Isn’t it just an “insinuendo”, an ugly trick used by dishonest writers when they
have nothing to say?
Actually, his purchase of Moscow News made much sense. This newspaper
knew its days of glory in 1990, but alas, its staff did not manage well to
change with changing times, and the readers drifted away. Gaydamak picked up
this newspaper with overblown staff, no readership, a glorious name of old – a
very familiar story; similar takeovers occur frequently in Moscow,
London, Paris and elsewhere. After pruning the
board, as is usually done in such takeovers, he hired Vitaly Tretyakov,
previously the chief editor of the glorious Nezavisimaya Gazeta, (Russian
Independent), one of the best newspapers in Russia.
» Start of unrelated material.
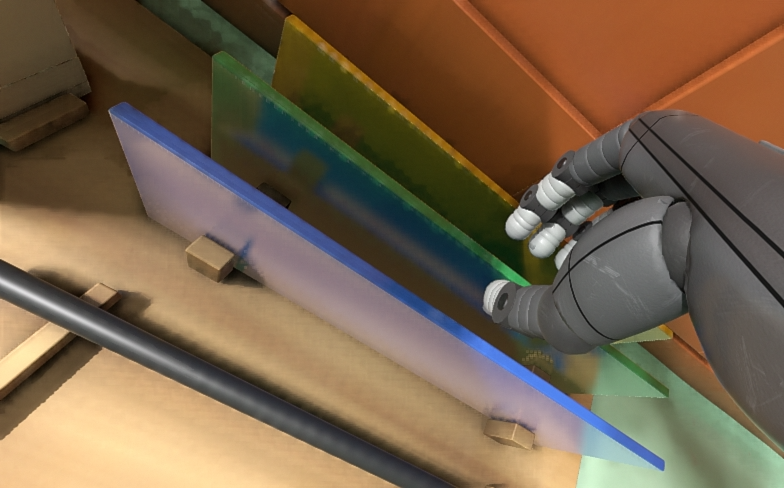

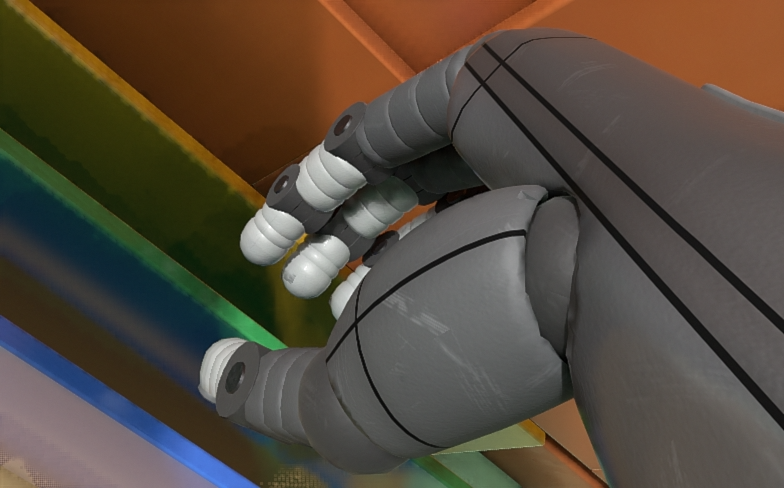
Moscow journalists say that Gaydamak has already received
offers for five times the amount he paid for the MN, so it was an astute
business move. Tretyakov is a fiercely independent journalist and editor; he is
not anti-Putin or pro-Putin. If Mr Levey thinks that “free speech” has to be
anti-Putin, he’d find that anti-Putin elements in Moscow (Kasparov
etc) are the great supporters of Bush’s attack on Iraq and
Iran. Shouldn’t Levey decide, whether Gaydamak is Putin’s
man or the man of Bush and Cheney? You can’t be both.
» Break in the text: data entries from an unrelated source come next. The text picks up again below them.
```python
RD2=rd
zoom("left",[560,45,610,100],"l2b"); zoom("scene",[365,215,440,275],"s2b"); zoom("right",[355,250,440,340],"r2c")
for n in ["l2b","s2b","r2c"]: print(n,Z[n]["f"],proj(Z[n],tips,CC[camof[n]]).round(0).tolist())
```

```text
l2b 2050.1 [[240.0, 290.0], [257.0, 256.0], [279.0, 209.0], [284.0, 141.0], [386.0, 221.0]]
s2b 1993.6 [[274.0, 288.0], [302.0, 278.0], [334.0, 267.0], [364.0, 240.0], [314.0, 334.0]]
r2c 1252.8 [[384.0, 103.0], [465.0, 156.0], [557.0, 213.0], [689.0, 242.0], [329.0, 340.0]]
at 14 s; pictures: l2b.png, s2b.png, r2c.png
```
Levey describes “the ultra-hawkish Avigdor Lieberman, a former chief of staff
for Netanyahu, who heads the openly racist party Yisrael Beiteinu,” as a
possible partner of Gaydamak and Netanyahu. Again, he does not know what he is
writing about, or is plainly misleading. Lieberman is an avowed enemy of
Gaydamak, and he considers him a leftie and an Arab-lover. But what makes
Lieberman so special? Levey says: “Lieberman has suggested bombing Palestinians'
civilian infrastructure in the occupied territories”. Boker Tov, Eliyahu! Queen
Anne is dead, Mr Levey: it’s Olmert government with full support of Labour’s
Barak that bombs Palestinians' civilian infrastructure in the occupied
territories on a weekly basis.
Levey claims: “Together, an enigmatic billionaire [Gaydamak] and a resurgent
Bibi Netanyahu could put Israel on the war path.” But it's
the other way around: Gaydamak may put Israel off
the war path while the other guys will assuredly lead us to the next war. Levey
speaks of his possible alliance with Netanyahu as though it were a decided
thing, but it is not so.
Bottom line: what remains after sifting out so many insinuations by Mr Levey?
Only one argument, namely, Gaydamak is not fluent in Hebrew. I’ll be generous
and let Mr Levey get away with that one.